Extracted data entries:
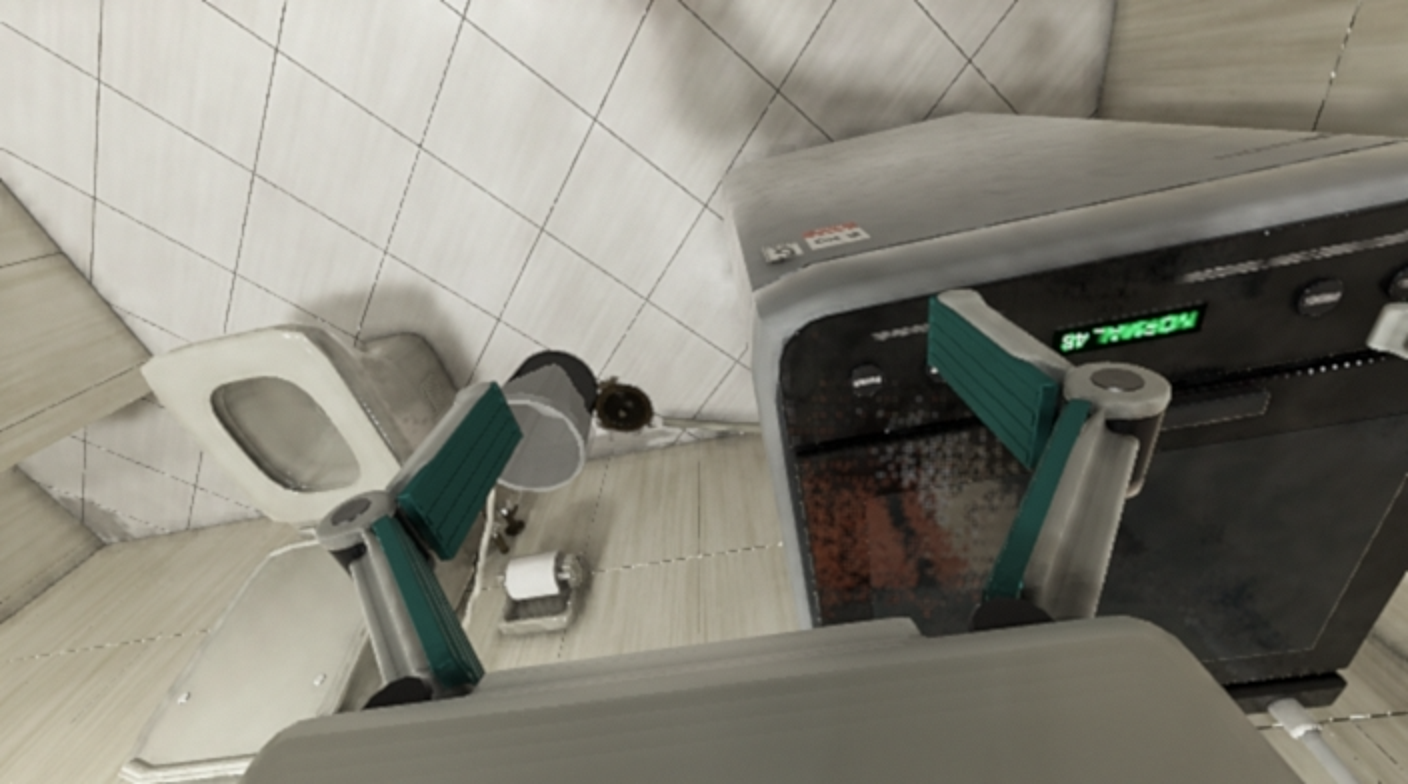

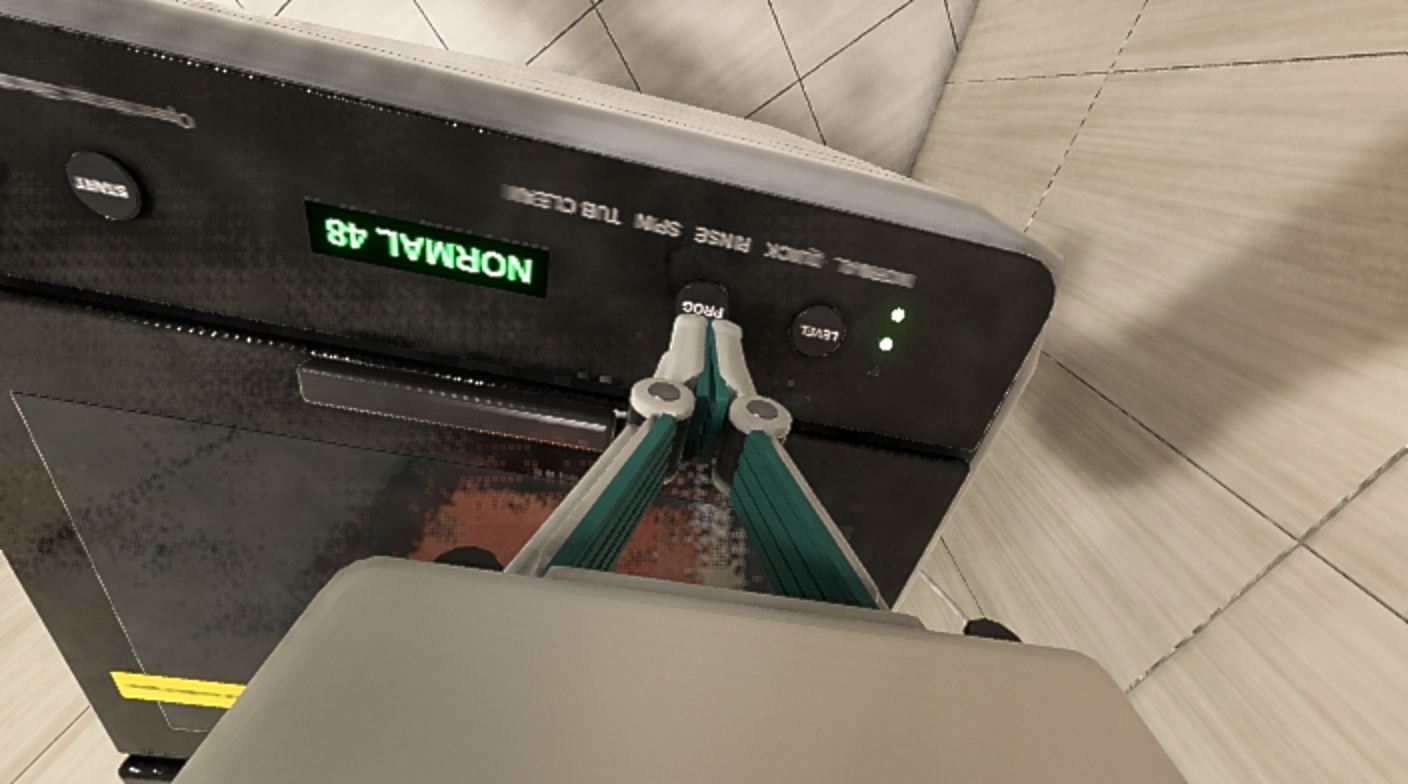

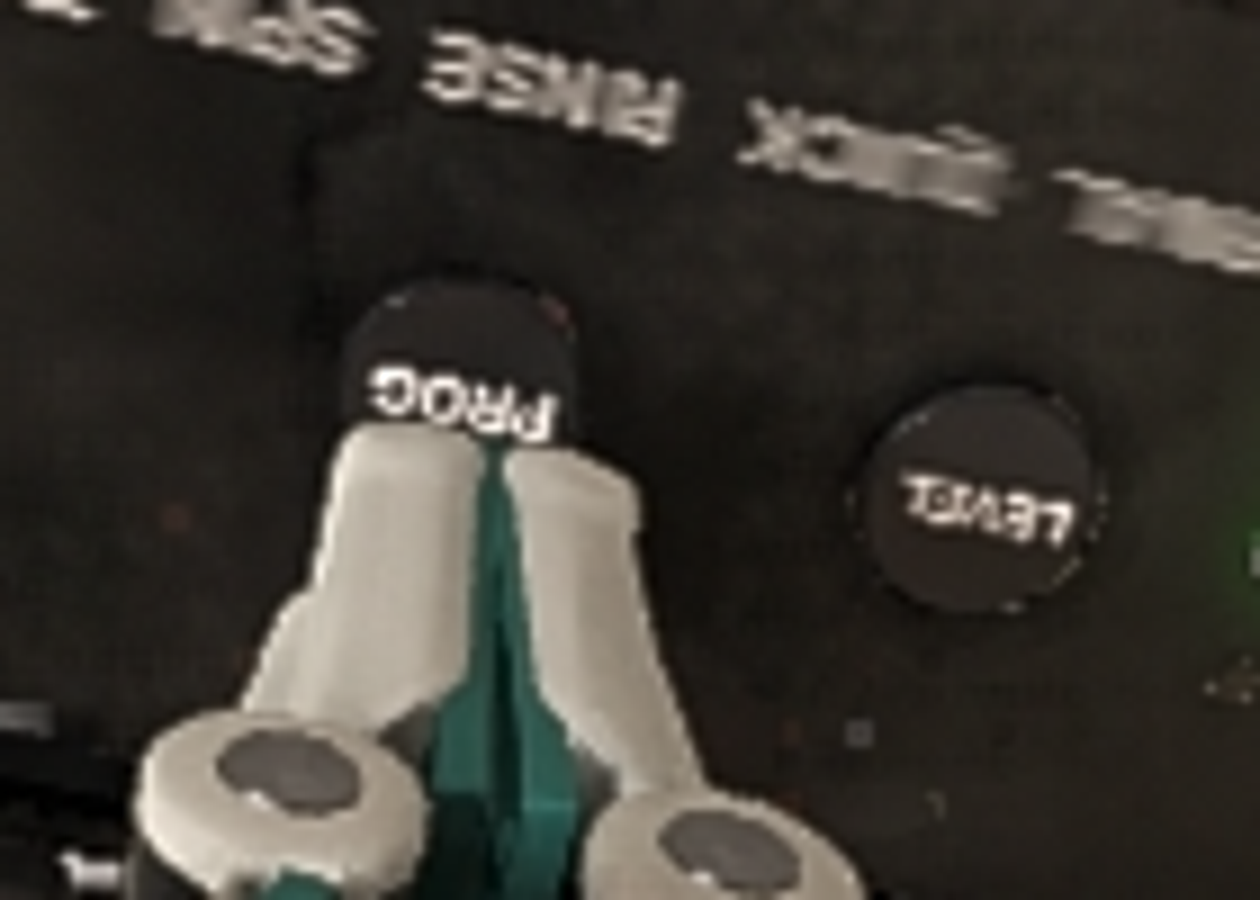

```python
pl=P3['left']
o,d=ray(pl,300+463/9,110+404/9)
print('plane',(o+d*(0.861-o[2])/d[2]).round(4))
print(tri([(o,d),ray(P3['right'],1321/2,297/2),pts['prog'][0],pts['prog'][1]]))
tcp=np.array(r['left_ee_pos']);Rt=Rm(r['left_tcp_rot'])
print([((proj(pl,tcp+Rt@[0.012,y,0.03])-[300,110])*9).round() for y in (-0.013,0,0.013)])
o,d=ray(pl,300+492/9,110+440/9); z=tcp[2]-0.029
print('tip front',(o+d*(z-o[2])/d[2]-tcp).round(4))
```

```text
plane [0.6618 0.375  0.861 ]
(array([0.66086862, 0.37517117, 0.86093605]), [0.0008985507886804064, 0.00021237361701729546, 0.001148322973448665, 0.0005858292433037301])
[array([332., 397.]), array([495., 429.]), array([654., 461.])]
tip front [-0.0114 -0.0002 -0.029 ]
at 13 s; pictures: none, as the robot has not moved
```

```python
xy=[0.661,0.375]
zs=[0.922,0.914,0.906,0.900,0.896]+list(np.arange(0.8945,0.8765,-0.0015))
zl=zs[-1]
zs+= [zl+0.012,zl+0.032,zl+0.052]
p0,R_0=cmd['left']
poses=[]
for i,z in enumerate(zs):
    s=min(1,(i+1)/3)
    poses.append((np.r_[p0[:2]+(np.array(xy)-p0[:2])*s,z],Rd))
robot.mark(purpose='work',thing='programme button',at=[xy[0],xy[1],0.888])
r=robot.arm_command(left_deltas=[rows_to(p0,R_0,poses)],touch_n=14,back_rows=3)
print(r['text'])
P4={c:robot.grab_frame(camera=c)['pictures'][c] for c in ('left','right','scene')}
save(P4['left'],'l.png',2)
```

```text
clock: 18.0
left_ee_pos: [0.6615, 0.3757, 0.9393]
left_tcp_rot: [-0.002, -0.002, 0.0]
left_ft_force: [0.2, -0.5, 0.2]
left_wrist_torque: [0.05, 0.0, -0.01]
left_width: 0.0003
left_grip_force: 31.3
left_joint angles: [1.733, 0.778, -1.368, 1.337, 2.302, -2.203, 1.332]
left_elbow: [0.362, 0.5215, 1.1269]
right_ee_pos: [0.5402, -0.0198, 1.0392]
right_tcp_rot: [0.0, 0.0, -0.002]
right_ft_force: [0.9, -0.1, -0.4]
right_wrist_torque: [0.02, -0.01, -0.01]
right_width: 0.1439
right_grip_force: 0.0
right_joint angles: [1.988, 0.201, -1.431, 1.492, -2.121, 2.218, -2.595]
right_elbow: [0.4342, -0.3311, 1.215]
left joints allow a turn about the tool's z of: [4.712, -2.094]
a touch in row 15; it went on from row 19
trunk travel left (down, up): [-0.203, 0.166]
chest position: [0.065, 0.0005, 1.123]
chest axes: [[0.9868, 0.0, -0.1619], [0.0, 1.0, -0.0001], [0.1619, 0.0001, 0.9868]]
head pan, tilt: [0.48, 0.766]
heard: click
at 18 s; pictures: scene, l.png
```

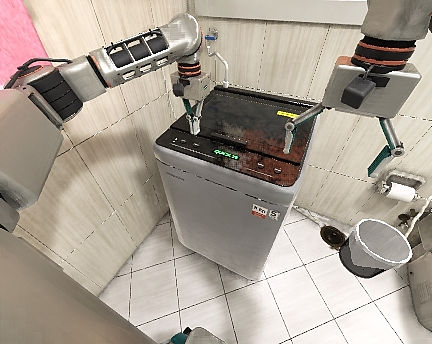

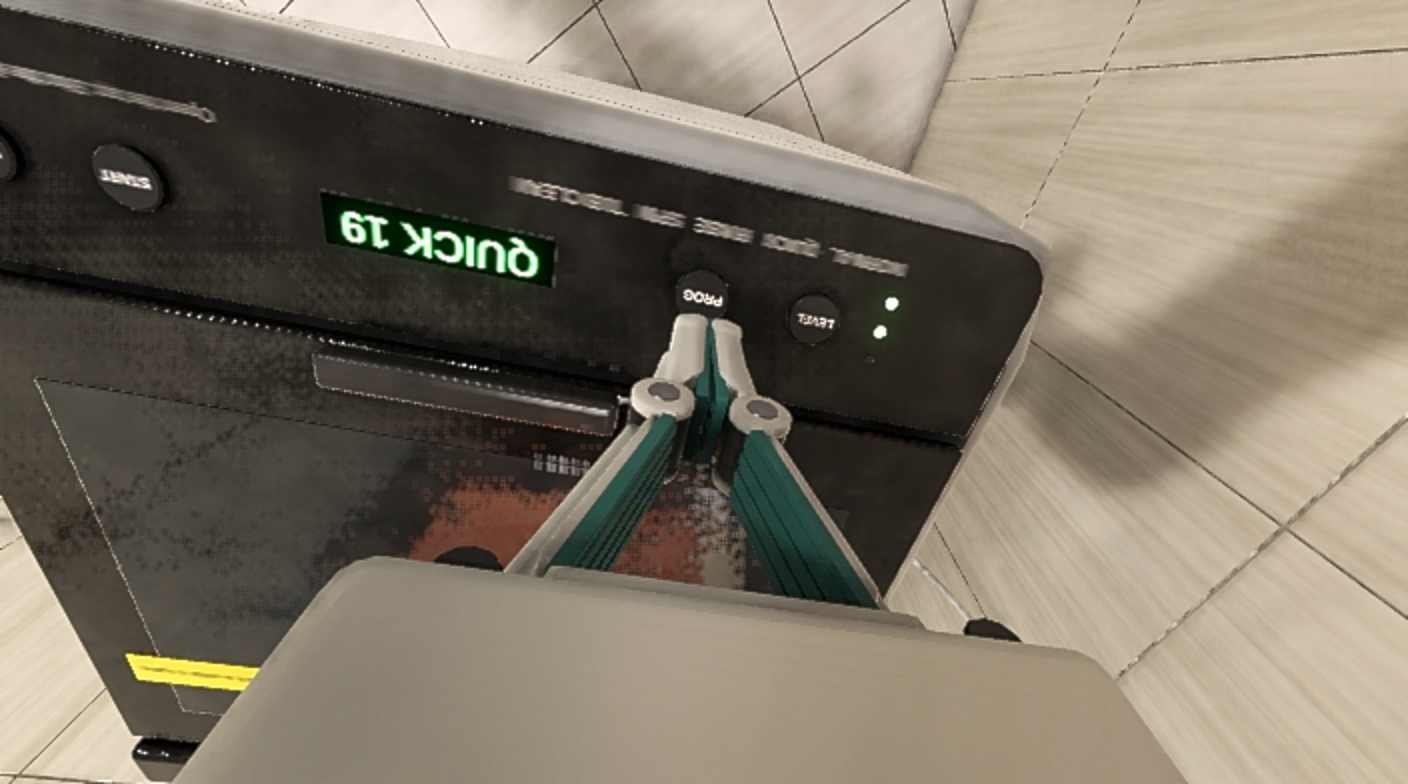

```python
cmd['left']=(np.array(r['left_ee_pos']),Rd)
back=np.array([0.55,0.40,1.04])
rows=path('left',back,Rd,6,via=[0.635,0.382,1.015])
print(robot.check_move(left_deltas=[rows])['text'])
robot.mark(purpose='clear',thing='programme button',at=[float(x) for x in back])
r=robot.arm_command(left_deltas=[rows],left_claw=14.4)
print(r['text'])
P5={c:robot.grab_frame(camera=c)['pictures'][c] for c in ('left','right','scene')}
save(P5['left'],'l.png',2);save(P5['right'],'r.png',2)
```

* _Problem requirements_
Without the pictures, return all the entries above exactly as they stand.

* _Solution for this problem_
```python
pl=P3['left']
o,d=ray(pl,300+463/9,110+404/9)
print('plane',(o+d*(0.861-o[2])/d[2]).round(4))
print(tri([(o,d),ray(P3['right'],1321/2,297/2),pts['prog'][0],pts['prog'][1]]))
tcp=np.array(r['left_ee_pos']);Rt=Rm(r['left_tcp_rot'])
print([((proj(pl,tcp+Rt@[0.012,y,0.03])-[300,110])*9).round() for y in (-0.013,0,0.013)])
o,d=ray(pl,300+492/9,110+440/9); z=tcp[2]-0.029
print('tip front',(o+d*(z-o[2])/d[2]-tcp).round(4))
```

```text
plane [0.6618 0.375  0.861 ]
(array([0.66086862, 0.37517117, 0.86093605]), [0.0008985507886804064, 0.00021237361701729546, 0.001148322973448665, 0.0005858292433037301])
[array([332., 397.]), array([495., 429.]), array([654., 461.])]
tip front [-0.0114 -0.0002 -0.029 ]
at 13 s; pictures: none, as the robot has not moved
```

```python
xy=[0.661,0.375]
zs=[0.922,0.914,0.906,0.900,0.896]+list(np.arange(0.8945,0.8765,-0.0015))
zl=zs[-1]
zs+= [zl+0.012,zl+0.032,zl+0.052]
p0,R_0=cmd['left']
poses=[]
for i,z in enumerate(zs):
    s=min(1,(i+1)/3)
    poses.append((np.r_[p0[:2]+(np.array(xy)-p0[:2])*s,z],Rd))
robot.mark(purpose='work',thing='programme button',at=[xy[0],xy[1],0.888])
r=robot.arm_command(left_deltas=[rows_to(p0,R_0,poses)],touch_n=14,back_rows=3)
print(r['text'])
P4={c:robot.grab_frame(camera=c)['pictures'][c] for c in ('left','right','scene')}
save(P4['left'],'l.png',2)
```

```text
clock: 18.0
left_ee_pos: [0.6615, 0.3757, 0.9393]
left_tcp_rot: [-0.002, -0.002, 0.0]
left_ft_force: [0.2, -0.5, 0.2]
left_wrist_torque: [0.05, 0.0, -0.01]
left_width: 0.0003
left_grip_force: 31.3
left_joint angles: [1.733, 0.778, -1.368, 1.337, 2.302, -2.203, 1.332]
left_elbow: [0.362, 0.5215, 1.1269]
right_ee_pos: [0.5402, -0.0198, 1.0392]
right_tcp_rot: [0.0, 0.0, -0.002]
right_ft_force: [0.9, -0.1, -0.4]
right_wrist_torque: [0.02, -0.01, -0.01]
right_width: 0.1439
right_grip_force: 0.0
right_joint angles: [1.988, 0.201, -1.431, 1.492, -2.121, 2.218, -2.595]
right_elbow: [0.4342, -0.3311, 1.215]
left joints allow a turn about the tool's z of: [4.712, -2.094]
a touch in row 15; it went on from row 19
trunk travel left (down, up): [-0.203, 0.166]
chest position: [0.065, 0.0005, 1.123]
chest axes: [[0.9868, 0.0, -0.1619], [0.0, 1.0, -0.0001], [0.1619, 0.0001, 0.9868]]
head pan, tilt: [0.48, 0.766]
heard: click
at 18 s; pictures: scene, l.png
```



```python
cmd['left']=(np.array(r['left_ee_pos']),Rd)
back=np.array([0.55,0.40,1.04])
rows=path('left',back,Rd,6,via=[0.635,0.382,1.015])
print(robot.check_move(left_deltas=[rows])['text'])
robot.mark(purpose='clear',thing='programme button',at=[float(x) for x in back])
r=robot.arm_command(left_deltas=[rows],left_claw=14.4)
print(r['text'])
P5={c:robot.grab_frame(camera=c)['pictures'][c] for c in ('left','right','scene')}
save(P5['left'],'l.png',2);save(P5['right'],'r.png',2)
```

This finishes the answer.